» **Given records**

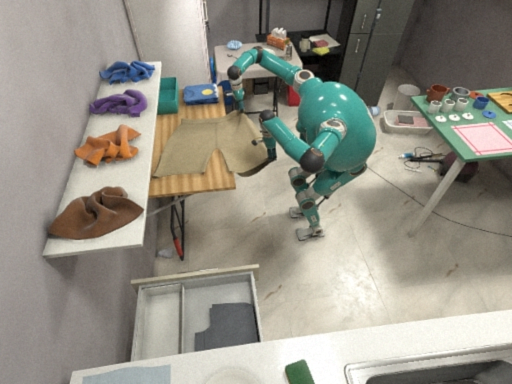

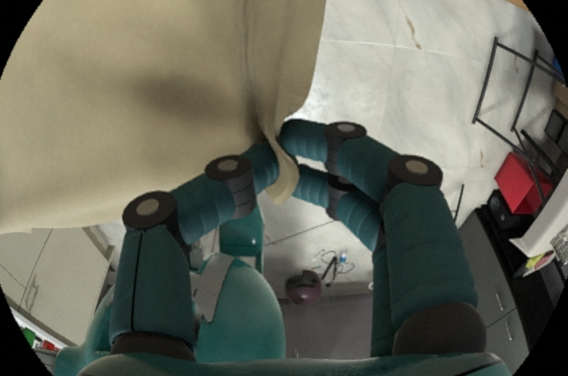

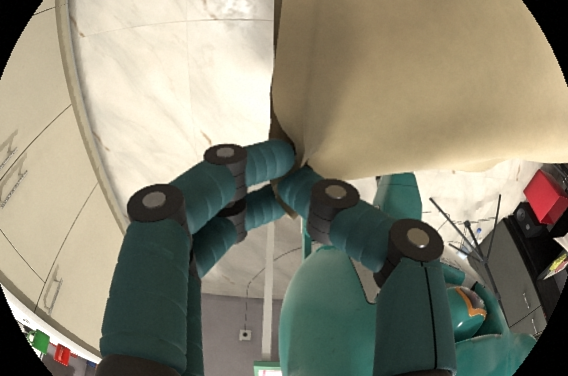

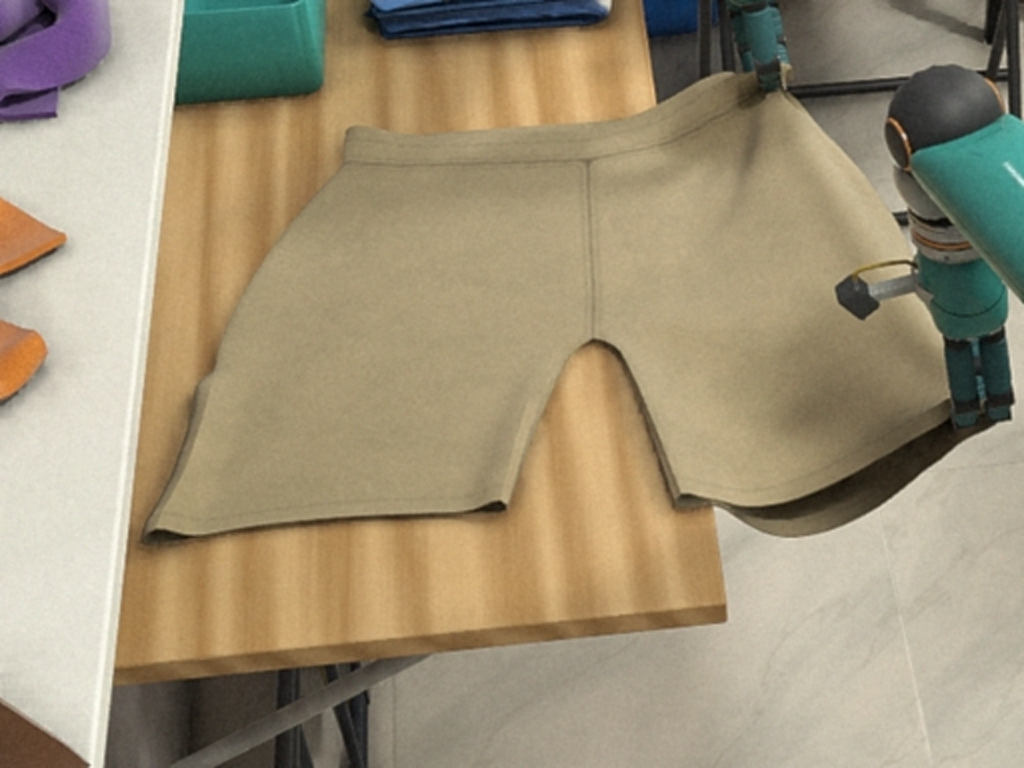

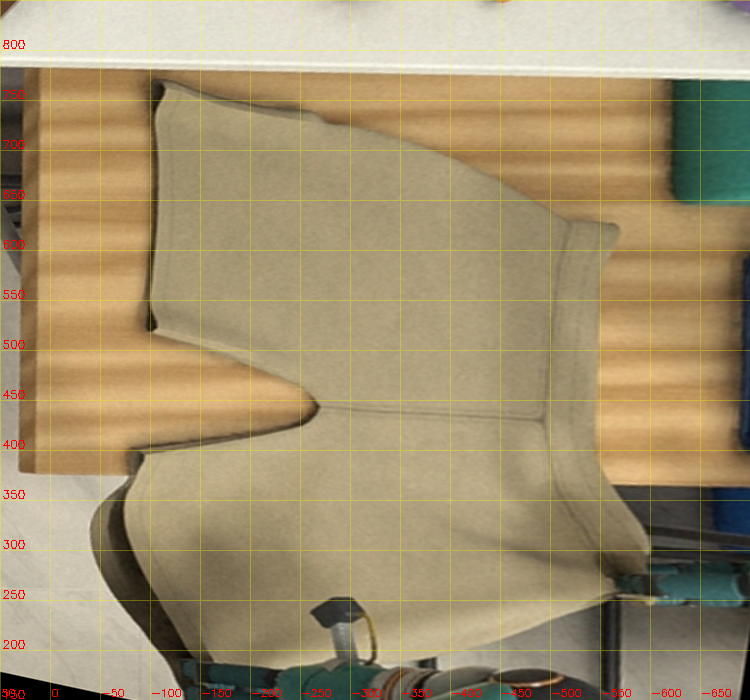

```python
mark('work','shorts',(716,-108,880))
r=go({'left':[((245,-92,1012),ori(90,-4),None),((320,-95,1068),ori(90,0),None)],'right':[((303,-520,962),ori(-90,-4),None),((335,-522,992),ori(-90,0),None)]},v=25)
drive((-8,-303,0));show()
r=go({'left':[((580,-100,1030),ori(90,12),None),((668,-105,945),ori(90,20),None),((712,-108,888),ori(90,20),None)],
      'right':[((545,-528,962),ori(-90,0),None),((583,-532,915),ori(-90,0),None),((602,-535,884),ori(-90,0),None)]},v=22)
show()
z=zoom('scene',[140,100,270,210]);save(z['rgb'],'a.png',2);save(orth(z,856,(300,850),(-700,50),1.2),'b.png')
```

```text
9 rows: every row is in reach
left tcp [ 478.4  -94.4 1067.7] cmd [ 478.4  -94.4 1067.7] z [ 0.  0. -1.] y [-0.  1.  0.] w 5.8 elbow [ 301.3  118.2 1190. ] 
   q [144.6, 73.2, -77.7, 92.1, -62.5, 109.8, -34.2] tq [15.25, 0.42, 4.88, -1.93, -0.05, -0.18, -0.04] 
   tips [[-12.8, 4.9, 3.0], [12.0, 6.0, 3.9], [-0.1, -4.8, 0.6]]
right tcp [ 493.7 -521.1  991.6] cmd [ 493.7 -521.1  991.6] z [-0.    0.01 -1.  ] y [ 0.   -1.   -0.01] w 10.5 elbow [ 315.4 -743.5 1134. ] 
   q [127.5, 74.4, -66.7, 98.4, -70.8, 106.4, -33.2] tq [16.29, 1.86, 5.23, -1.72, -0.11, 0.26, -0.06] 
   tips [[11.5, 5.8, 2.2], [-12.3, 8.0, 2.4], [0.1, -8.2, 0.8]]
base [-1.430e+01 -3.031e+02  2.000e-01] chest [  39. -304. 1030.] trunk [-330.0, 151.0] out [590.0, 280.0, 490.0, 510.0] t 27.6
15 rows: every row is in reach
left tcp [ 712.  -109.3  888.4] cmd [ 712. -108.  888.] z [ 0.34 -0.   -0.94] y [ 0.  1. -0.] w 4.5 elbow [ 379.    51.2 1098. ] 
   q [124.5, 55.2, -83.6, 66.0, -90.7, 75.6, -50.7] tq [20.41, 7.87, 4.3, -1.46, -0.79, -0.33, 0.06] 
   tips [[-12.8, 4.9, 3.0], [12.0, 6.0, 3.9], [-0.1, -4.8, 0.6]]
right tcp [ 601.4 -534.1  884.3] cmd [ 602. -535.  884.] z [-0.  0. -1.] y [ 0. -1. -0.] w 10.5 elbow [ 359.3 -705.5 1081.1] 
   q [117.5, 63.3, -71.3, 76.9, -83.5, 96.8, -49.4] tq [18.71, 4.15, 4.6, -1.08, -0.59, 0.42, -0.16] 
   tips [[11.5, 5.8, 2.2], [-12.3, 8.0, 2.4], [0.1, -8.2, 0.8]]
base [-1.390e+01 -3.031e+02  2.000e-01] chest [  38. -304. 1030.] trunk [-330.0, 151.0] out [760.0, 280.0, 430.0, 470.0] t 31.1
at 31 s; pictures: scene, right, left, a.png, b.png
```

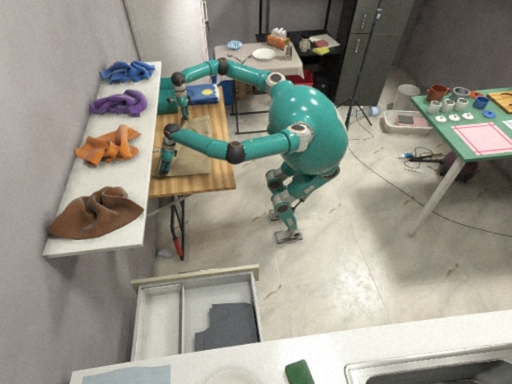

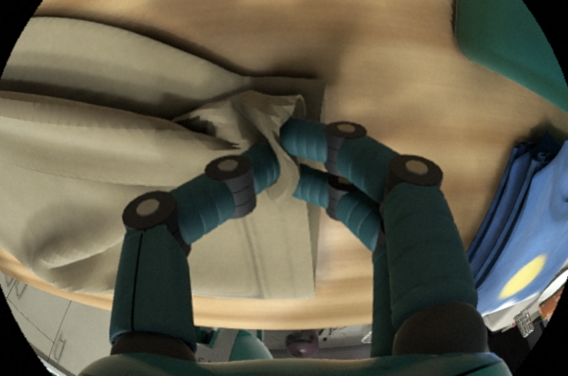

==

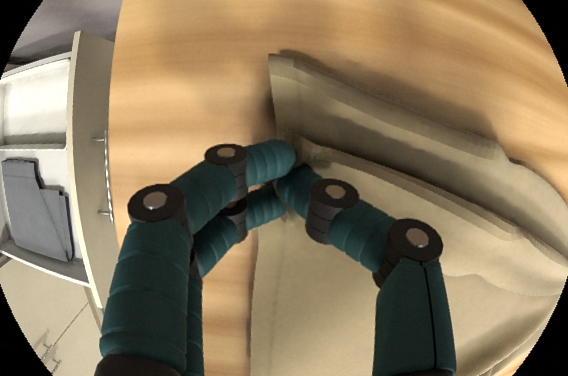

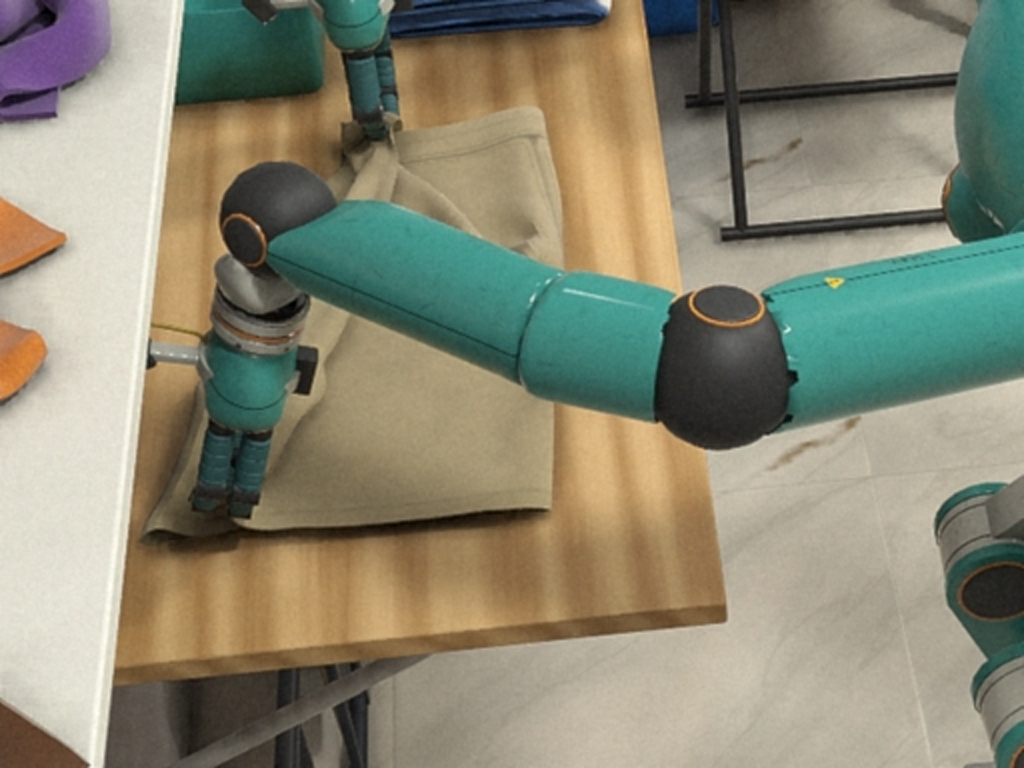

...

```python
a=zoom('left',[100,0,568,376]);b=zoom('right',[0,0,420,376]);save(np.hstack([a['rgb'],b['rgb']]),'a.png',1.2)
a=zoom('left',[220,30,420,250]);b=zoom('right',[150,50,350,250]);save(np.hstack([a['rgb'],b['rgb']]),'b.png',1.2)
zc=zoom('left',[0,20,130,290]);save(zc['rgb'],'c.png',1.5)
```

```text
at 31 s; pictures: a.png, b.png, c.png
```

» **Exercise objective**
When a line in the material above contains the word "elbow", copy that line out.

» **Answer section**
left tcp [ 478.4  -94.4 1067.7] cmd [ 478.4  -94.4 1067.7] z [ 0.  0. -1.] y [-0.  1.  0.] w 5.8 elbow [ 301.3  118.2 1190. ] 
right tcp [ 493.7 -521.1  991.6] cmd [ 493.7 -521.1  991.6] z [-0.    0.01 -1.  ] y [ 0.   -1.   -0.01] w 10.5 elbow [ 315.4 -743.5 1134. ] 
left tcp [ 712.  -109.3  888.4] cmd [ 712. -108.  888.] z [ 0.34 -0.   -0.94] y [ 0.  1. -0.] w 4.5 elbow [ 379.    51.2 1098. ] 
right tcp [ 601.4 -534.1  884.3] cmd [ 602. -535.  884.] z [-0.  0. -1.] y [ 0. -1. -0.] w 10.5 elbow [ 359.3 -705.5 1081.1] 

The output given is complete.